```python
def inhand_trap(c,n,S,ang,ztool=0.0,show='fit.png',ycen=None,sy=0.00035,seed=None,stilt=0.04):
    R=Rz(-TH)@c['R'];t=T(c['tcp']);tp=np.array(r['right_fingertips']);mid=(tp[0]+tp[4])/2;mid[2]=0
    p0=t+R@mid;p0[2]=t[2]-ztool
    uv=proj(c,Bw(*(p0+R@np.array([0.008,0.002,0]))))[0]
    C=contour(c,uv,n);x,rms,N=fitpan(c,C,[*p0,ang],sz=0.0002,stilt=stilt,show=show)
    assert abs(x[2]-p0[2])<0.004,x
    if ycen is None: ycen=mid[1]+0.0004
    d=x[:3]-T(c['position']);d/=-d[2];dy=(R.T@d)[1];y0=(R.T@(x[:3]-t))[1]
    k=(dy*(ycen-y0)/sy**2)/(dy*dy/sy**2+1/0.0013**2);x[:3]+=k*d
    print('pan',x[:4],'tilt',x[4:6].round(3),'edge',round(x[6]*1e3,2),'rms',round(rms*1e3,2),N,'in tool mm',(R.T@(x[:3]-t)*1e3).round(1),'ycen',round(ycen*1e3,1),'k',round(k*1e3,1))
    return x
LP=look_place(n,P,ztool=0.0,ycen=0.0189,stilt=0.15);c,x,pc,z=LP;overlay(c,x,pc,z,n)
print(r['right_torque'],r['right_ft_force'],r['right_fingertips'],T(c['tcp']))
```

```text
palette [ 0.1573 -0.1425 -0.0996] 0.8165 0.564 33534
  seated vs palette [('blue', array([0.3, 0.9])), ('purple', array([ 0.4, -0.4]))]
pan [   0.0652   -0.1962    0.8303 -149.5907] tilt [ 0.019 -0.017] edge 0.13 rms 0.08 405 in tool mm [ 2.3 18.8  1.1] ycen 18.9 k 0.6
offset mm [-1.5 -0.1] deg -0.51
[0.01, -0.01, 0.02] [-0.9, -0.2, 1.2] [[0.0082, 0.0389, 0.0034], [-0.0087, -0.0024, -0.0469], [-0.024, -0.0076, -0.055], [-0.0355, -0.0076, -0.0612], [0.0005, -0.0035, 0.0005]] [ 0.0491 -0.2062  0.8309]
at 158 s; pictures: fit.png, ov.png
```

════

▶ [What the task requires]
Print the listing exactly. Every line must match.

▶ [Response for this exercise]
```python
def inhand_trap(c,n,S,ang,ztool=0.0,show='fit.png',ycen=None,sy=0.00035,seed=None,stilt=0.04):
    R=Rz(-TH)@c['R'];t=T(c['tcp']);tp=np.array(r['right_fingertips']);mid=(tp[0]+tp[4])/2;mid[2]=0
    p0=t+R@mid;p0[2]=t[2]-ztool
    uv=proj(c,Bw(*(p0+R@np.array([0.008,0.002,0]))))[0]
    C=contour(c,uv,n);x,rms,N=fitpan(c,C,[*p0,ang],sz=0.0002,stilt=stilt,show=show)
    assert abs(x[2]-p0[2])<0.004,x
    if ycen is None: ycen=mid[1]+0.0004
    d=x[:3]-T(c['position']);d/=-d[2];dy=(R.T@d)[1];y0=(R.T@(x[:3]-t))[1]
    k=(dy*(ycen-y0)/sy**2)/(dy*dy/sy**2+1/0.0013**2);x[:3]+=k*d
    print('pan',x[:4],'tilt',x[4:6].round(3),'edge',round(x[6]*1e3,2),'rms',round(rms*1e3,2),N,'in tool mm',(R.T@(x[:3]-t)*1e3).round(1),'ycen',round(ycen*1e3,1),'k',round(k*1e3,1))
    return x
LP=look_place(n,P,ztool=0.0,ycen=0.0189,stilt=0.15);c,x,pc,z=LP;overlay(c,x,pc,z,n)
print(r['right_torque'],r['right_ft_force'],r['right_fingertips'],T(c['tcp']))
```

```text
palette [ 0.1573 -0.1425 -0.0996] 0.8165 0.564 33534
  seated vs palette [('blue', array([0.3, 0.9])), ('purple', array([ 0.4, -0.4]))]
pan [   0.0652   -0.1962    0.8303 -149.5907] tilt [ 0.019 -0.017] edge 0.13 rms 0.08 405 in tool mm [ 2.3 18.8  1.1] ycen 18.9 k 0.6
offset mm [-1.5 -0.1] deg -0.51
[0.01, -0.01, 0.02] [-0.9, -0.2, 1.2] [[0.0082, 0.0389, 0.0034], [-0.0087, -0.0024, -0.0469], [-0.024, -0.0076, -0.055], [-0.0355, -0.0076, -0.0612], [0.0005, -0.0035, 0.0005]] [ 0.0491 -0.2062  0.8309]
at 158 s; pictures: fit.png, ov.png
```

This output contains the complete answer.